What about Decentralization?
An unproven critique of Dan's projects is that they are not decentralized; however, both BitShares and Steem are entirely operated without any central authority or servers. Every transaction on Steem is confirmed by 15 of 21 unique individuals within 45 seconds (on BitShares: ⅔ of N individuals) which Dan says is more than the 4 of 6 unique mining pools with confirmation within 6 hours that other platforms use. Dan claims that Bitcoin and Ethereum operate under a system of Delegated Proof of Work whereby miners elect a small number of mining pools to produce blocks. Arguable, the mining pools of Bitcoin look much better today, but a few years ago, we could see one or two pools owning a significant majority of the hashing power. Still, DPOS, to me is the superior technology. Also, because it removes the burden of randomness and variance that so many block producers are fighting with.
Pursuant to EOS, block producers are elected by token holders but unlike other platforms, the EOS' governance model enables users to hold block producers in check if they produce empty blocks or otherwise act in ways that harm the network. The incentives of the block producers are aligned with the incentives of the users, unlike other proof of work platforms where those in control of the network are different than those who hold the tokens.
According to Dan, EOS is designed to be run in dozens of datacenters around the globe which opens up far more opportunities for decentralization at scale. This may place a barrier to entry to those who want to be paid as block producers, but ultimately there are far more viable datacenters than there are viable mining data centers. Mining profitability is very sensitive to electricity rates and ultimately also requires large data centers to scale transaction volume.
Well-known technologist, Craig Sellars, co-founder of both the Omni Foundation and Tether, says that
> Dan has always been ahead of his time in terms of blockchain innovation. Only a
> handful of individuals can create a blockchain from scratch, and Dan is one of
> those few.

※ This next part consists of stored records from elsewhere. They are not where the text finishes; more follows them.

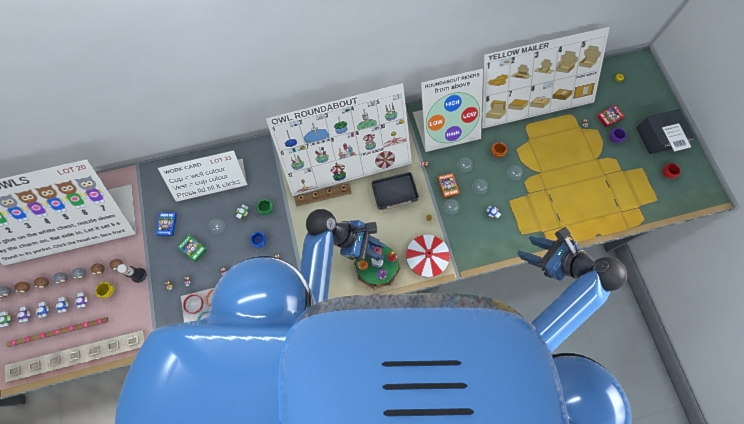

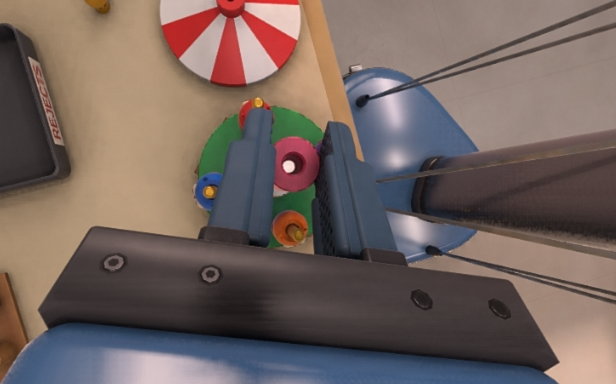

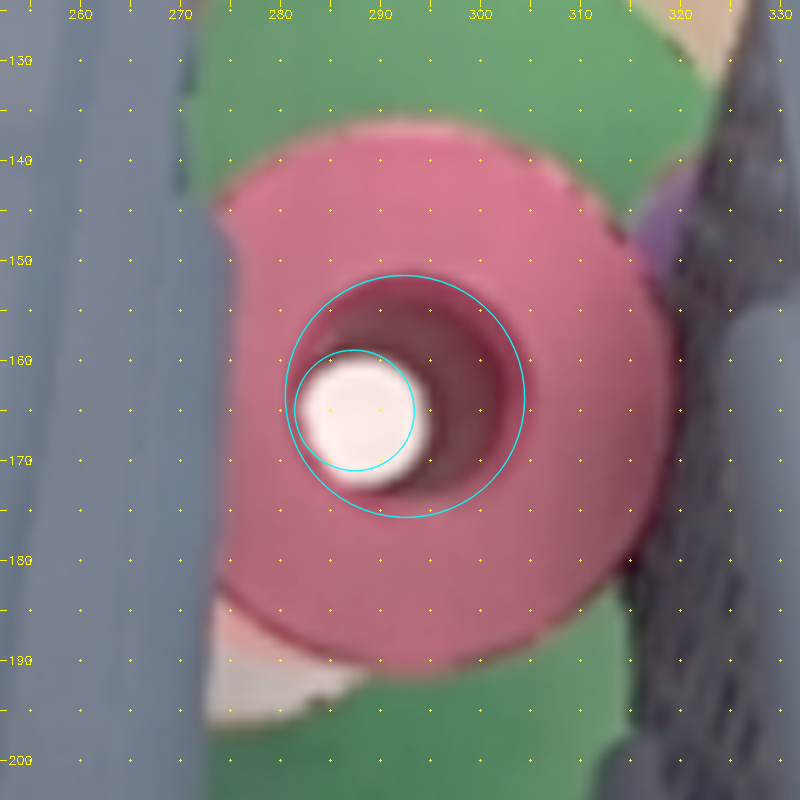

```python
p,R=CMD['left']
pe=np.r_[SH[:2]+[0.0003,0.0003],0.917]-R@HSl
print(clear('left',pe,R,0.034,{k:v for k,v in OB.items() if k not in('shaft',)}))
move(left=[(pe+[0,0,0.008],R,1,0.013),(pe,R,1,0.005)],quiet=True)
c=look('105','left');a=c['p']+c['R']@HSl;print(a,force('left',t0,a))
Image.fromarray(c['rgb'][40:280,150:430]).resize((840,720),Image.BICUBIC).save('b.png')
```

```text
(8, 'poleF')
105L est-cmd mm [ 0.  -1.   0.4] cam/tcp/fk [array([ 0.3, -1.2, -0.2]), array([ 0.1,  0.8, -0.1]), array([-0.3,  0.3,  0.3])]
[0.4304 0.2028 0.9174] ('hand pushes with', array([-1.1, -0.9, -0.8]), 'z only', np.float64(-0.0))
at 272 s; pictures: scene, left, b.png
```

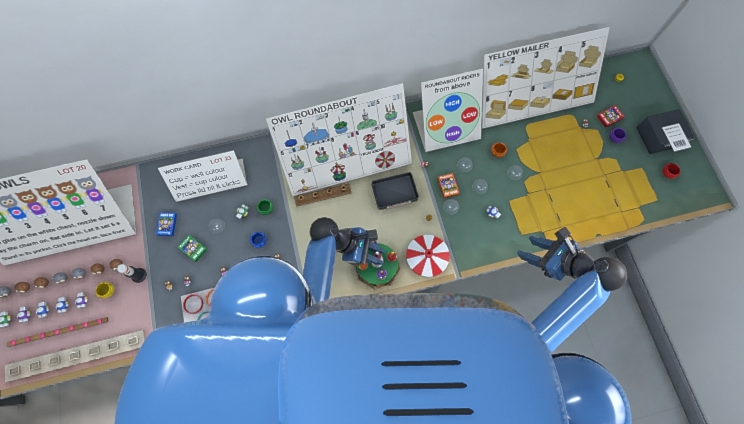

The man has a track record of delivering ground-breaking blockchain
> platforms and decentralized applications, time and time again. I am very
> interested in the new types of applications that can be built on a blockchain
> based on what Dan and the team will do with the EOS.IO-based platform.
But, the progress ..?!
Arguable, to develop a blockchain with the goals as big as EOS', you'd probably need a couple hundred senior developers and at least 3 months of architectural planning and another 12 months for developing and testing. However, Dan Larimer is already working on the architecture for many years and has developed all the libraries and coding patterns needed for him to deliver a minimum viable product much earlier. From his latest Steem post, we can find that the high-performance network code is almost done and that there will be a public testing network available in just a few weeks.
The Takeaway
EOS is being developed by a team with a proven track record of delivering industry leading blockchain software.
In a recent report, Dima Starodubcev, Fund Manager at Satoshi Fund said:
> Personally, I am glad that Dan Larimer, one of the brightest brains in the
> blockchain industry, after several quite successful experiments, moved forward
> to develop a full-fledged platform for smart contracts. We shall not only
> follow this project with great interest, but also do our best to facilitate its
> adaptation by DApp developers. Especially since it will be absolutely feasible
> because EOS, instead of using a specific virtual machine and programming
> language, is using a much more universal technology called WebAssembly that
> will probably lay the foundation for the entire web.
I personally believe that Dan has finally found another challenge that he can put his passion into and give birth to yet another amazing and ground breaking piece of technology.
For that, I would like to thank him sincerely.